Après une pause, il a continué : "Je pensais que c'était sa conscience qu'il ne me ferait plus rien de mal, mais évidemment j'avais tort."
J'ai écouté tranquillement.
"Après le divorce, Gu Xueren a vécu avec la femme. Bien qu'elle ne soit pas mariée, elle prétendait être un petit ami et une petite amie. Quand j'avais vingt ans, les deux ont reçu le certificat, et maintenant j'ai un fils, trois."
Zeng Shao a écarquillé les yeux.
"Oui, il a trouvé sa conscience. Après le divorce, voyant que je n'étais pas encore majeur, je pensais que je n'accepterais pas la femme, et ils n'étaient pas mariés. Mais quand j'étais majeur et que je n'avais pas besoin de tuteur, il s'est marié joyeusement. En fin de compte, ce n'est pas une découverte de conscience. Je ne veux tout simplement pas que sa propre conscience soit condamnée."
"Tu ne savais pas avant ?" Zeng Shao a demandé.

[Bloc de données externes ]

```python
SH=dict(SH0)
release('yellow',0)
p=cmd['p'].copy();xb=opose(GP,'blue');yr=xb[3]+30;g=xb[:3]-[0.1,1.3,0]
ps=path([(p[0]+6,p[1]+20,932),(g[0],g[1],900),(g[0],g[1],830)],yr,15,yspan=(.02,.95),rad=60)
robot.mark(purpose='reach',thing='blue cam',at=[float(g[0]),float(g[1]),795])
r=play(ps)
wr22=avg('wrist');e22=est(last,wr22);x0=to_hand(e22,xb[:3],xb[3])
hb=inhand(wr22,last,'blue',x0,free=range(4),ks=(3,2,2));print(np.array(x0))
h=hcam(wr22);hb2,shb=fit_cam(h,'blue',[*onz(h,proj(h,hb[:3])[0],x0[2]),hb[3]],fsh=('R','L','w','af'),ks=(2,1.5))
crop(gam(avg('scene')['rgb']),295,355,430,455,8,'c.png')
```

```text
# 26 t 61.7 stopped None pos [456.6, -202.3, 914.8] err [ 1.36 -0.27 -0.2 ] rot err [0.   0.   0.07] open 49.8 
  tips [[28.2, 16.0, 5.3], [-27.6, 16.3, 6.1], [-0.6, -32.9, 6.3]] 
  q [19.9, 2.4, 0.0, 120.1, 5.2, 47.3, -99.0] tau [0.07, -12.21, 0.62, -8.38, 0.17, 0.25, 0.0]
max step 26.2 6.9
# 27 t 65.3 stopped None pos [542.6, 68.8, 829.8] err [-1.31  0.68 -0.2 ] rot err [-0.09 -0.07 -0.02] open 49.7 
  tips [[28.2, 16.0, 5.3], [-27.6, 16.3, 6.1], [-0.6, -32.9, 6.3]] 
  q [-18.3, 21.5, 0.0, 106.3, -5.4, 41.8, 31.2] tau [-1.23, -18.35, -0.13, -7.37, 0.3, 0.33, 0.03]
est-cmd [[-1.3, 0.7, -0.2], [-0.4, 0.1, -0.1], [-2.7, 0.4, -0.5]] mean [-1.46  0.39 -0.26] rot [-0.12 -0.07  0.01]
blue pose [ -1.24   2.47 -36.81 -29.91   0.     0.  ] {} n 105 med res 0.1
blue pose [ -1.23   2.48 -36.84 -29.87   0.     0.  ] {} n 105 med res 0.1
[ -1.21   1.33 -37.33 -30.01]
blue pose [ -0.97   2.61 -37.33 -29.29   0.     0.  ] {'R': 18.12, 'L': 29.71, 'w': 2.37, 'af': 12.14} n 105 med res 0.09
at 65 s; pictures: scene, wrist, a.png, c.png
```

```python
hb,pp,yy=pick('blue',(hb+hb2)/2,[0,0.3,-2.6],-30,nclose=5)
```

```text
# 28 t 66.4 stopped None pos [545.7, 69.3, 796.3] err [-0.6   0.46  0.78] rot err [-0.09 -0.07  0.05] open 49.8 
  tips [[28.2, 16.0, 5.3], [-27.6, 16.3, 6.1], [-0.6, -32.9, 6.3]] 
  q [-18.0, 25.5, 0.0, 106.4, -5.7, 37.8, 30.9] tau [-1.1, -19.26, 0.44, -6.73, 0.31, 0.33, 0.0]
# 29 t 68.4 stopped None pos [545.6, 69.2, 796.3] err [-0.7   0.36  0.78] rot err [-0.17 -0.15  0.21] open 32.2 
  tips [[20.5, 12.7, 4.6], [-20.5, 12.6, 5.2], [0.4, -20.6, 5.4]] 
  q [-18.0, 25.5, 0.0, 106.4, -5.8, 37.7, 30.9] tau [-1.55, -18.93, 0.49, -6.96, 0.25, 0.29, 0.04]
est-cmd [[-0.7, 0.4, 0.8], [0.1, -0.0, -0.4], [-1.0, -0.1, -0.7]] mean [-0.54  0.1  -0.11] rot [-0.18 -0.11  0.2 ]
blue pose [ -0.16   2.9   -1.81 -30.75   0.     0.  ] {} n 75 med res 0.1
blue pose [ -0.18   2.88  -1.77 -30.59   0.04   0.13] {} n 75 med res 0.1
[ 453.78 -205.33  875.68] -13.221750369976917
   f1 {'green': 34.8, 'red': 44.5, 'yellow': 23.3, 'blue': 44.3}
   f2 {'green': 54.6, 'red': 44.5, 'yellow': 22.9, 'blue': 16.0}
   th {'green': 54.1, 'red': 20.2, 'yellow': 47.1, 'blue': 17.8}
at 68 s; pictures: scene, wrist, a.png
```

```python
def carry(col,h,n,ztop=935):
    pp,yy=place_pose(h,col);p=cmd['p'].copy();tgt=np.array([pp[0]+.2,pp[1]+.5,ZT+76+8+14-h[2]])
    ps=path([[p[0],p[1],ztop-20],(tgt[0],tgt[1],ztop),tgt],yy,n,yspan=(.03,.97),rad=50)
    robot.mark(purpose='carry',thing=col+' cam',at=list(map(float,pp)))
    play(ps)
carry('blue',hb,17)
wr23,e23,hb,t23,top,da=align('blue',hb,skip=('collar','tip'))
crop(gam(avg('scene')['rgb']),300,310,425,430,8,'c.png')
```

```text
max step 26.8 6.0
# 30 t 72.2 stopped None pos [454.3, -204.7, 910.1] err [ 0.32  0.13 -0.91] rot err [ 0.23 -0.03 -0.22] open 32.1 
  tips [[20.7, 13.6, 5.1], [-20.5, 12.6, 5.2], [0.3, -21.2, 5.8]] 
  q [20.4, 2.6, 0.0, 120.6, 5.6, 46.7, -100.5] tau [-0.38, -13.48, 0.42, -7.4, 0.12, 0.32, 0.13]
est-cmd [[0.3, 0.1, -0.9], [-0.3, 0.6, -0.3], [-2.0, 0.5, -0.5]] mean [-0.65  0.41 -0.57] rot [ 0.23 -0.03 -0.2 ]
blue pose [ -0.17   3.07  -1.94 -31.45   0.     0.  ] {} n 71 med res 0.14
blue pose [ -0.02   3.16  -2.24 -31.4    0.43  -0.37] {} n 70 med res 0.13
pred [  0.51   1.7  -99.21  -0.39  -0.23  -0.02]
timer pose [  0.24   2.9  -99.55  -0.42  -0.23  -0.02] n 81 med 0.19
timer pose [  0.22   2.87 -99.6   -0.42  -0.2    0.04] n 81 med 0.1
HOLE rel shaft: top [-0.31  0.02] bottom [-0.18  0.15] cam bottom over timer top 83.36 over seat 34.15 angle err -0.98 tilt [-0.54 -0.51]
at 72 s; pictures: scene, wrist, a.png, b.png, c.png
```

Il a secoué la tête : "Je ne sais pas." Après une pause, "Coach Zhou m'a appelé dans l'après-midi, et j'ai réalisé qu'il avait épousé cette femme il y a deux ans et qu'il avait un enfant."
"Tu dis que ce n'est pas ridicule ? Il ne me laissera pas savoir ni m'informer de quoi que ce soit qu'il fait. En conséquence, il doit intervenir dans tout ce que je veux faire, juste parce qu'il est mon père ?!" La voix de Gu Qingrong était pleine de colère.
Après le ressentiment, ses yeux étaient pleins de solitude : "Dans un moment, penses-tu que les gens dans ce monde seront séparés, peu importe à quel point ils étaient proches auparavant ?"
Zeng Shao s'est mis sur la pointe des pieds, l'a serré fort dans ses bras et a dit : "Gu Qingrong, ne sois pas triste. Toi et moi, nous ne serons pas séparés."